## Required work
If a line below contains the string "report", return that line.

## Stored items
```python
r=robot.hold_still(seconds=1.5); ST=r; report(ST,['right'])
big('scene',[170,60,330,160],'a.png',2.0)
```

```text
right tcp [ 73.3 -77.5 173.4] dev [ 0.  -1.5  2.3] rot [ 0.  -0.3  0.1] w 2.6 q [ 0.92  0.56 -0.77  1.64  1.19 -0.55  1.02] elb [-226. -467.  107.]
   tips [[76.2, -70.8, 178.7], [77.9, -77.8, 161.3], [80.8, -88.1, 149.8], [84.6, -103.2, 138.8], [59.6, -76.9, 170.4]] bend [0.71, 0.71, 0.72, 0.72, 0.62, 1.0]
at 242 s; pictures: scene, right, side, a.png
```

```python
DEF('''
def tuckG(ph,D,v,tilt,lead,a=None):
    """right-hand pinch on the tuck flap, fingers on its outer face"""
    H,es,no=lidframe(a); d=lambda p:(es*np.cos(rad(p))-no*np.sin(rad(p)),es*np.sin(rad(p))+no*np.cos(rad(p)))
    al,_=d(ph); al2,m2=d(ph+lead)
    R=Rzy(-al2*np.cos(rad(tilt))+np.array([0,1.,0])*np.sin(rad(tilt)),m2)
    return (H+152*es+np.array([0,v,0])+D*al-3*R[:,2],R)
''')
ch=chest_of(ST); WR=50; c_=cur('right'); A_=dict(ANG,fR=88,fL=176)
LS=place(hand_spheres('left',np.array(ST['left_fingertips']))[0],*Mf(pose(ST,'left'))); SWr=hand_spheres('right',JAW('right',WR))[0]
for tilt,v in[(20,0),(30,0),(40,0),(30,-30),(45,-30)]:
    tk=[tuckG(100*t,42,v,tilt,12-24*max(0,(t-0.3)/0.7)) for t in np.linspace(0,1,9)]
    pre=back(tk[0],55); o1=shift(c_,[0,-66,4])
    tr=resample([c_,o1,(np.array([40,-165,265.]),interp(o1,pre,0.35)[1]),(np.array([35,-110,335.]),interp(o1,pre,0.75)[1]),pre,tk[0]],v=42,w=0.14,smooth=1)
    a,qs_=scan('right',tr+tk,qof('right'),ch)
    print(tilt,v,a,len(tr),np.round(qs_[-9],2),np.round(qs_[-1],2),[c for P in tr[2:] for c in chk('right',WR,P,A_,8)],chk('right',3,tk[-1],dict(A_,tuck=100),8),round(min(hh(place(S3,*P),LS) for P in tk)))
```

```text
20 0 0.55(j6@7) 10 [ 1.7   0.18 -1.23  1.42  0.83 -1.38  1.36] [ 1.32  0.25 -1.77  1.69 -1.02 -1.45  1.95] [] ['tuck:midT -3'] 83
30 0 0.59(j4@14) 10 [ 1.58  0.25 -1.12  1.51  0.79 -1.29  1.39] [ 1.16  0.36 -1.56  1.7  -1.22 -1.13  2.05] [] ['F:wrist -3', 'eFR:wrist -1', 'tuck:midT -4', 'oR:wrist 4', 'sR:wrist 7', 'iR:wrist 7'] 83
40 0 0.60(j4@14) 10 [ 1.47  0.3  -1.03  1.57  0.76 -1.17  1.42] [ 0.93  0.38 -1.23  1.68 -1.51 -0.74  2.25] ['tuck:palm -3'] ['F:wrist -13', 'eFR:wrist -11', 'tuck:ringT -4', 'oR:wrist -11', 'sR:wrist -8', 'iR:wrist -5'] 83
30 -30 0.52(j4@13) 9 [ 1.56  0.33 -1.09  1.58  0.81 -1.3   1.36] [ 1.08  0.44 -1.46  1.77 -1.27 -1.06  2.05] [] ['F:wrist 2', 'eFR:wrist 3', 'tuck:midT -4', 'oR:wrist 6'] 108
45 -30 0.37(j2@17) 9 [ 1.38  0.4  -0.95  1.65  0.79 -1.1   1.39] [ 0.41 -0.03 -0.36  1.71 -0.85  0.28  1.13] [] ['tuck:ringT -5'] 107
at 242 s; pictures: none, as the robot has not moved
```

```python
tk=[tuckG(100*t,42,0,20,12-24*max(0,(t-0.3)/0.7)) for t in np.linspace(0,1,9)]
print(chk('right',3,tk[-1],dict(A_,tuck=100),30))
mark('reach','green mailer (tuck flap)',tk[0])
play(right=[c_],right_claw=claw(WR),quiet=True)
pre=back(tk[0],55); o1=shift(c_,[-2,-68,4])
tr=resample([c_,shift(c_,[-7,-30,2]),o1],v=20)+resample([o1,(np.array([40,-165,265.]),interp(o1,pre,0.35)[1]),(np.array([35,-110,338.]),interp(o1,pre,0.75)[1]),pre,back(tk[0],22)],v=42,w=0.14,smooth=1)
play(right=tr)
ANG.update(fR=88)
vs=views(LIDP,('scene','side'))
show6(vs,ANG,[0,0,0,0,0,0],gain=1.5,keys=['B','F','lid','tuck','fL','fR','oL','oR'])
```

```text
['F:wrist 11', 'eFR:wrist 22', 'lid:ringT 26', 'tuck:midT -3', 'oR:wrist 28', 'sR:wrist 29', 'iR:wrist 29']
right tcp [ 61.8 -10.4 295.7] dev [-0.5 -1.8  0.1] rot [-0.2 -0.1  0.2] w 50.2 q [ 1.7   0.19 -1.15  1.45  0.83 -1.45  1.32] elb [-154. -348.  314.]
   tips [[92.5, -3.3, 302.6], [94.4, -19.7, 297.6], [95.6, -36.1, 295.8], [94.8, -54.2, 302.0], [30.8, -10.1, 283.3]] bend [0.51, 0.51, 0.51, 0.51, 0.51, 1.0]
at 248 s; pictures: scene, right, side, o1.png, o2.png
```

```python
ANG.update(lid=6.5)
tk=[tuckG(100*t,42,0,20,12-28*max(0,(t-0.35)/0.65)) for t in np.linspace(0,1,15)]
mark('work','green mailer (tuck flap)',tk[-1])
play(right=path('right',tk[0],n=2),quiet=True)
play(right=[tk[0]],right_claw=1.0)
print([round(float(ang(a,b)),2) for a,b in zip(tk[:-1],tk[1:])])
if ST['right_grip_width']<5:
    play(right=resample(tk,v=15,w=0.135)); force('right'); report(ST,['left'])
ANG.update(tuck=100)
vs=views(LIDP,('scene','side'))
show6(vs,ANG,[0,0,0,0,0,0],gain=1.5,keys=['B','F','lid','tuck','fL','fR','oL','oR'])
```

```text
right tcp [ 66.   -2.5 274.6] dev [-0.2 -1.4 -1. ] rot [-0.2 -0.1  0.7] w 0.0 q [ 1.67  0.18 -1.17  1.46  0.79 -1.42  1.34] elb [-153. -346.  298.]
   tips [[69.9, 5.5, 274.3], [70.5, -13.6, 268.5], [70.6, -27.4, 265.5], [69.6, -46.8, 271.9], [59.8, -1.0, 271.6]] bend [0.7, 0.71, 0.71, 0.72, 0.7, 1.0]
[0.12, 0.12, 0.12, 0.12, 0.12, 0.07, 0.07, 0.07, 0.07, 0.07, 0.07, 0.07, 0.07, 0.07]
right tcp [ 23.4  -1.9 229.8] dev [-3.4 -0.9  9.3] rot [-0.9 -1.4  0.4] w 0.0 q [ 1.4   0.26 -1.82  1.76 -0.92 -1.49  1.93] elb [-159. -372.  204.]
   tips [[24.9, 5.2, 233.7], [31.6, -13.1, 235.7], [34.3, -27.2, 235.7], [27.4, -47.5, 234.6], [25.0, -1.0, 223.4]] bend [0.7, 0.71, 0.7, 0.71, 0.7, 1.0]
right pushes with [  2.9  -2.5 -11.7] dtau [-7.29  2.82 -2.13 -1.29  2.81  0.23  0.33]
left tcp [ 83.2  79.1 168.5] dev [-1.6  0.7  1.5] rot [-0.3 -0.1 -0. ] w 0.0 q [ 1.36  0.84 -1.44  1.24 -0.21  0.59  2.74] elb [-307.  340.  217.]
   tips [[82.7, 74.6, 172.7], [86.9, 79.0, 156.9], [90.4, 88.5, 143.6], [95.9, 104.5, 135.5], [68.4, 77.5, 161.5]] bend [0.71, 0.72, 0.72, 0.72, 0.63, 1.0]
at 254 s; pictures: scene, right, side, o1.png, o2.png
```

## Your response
r=robot.hold_still(seconds=1.5); ST=r; report(ST,['right'])
    play(right=resample(tk,v=15,w=0.135)); force('right'); report(ST,['left'])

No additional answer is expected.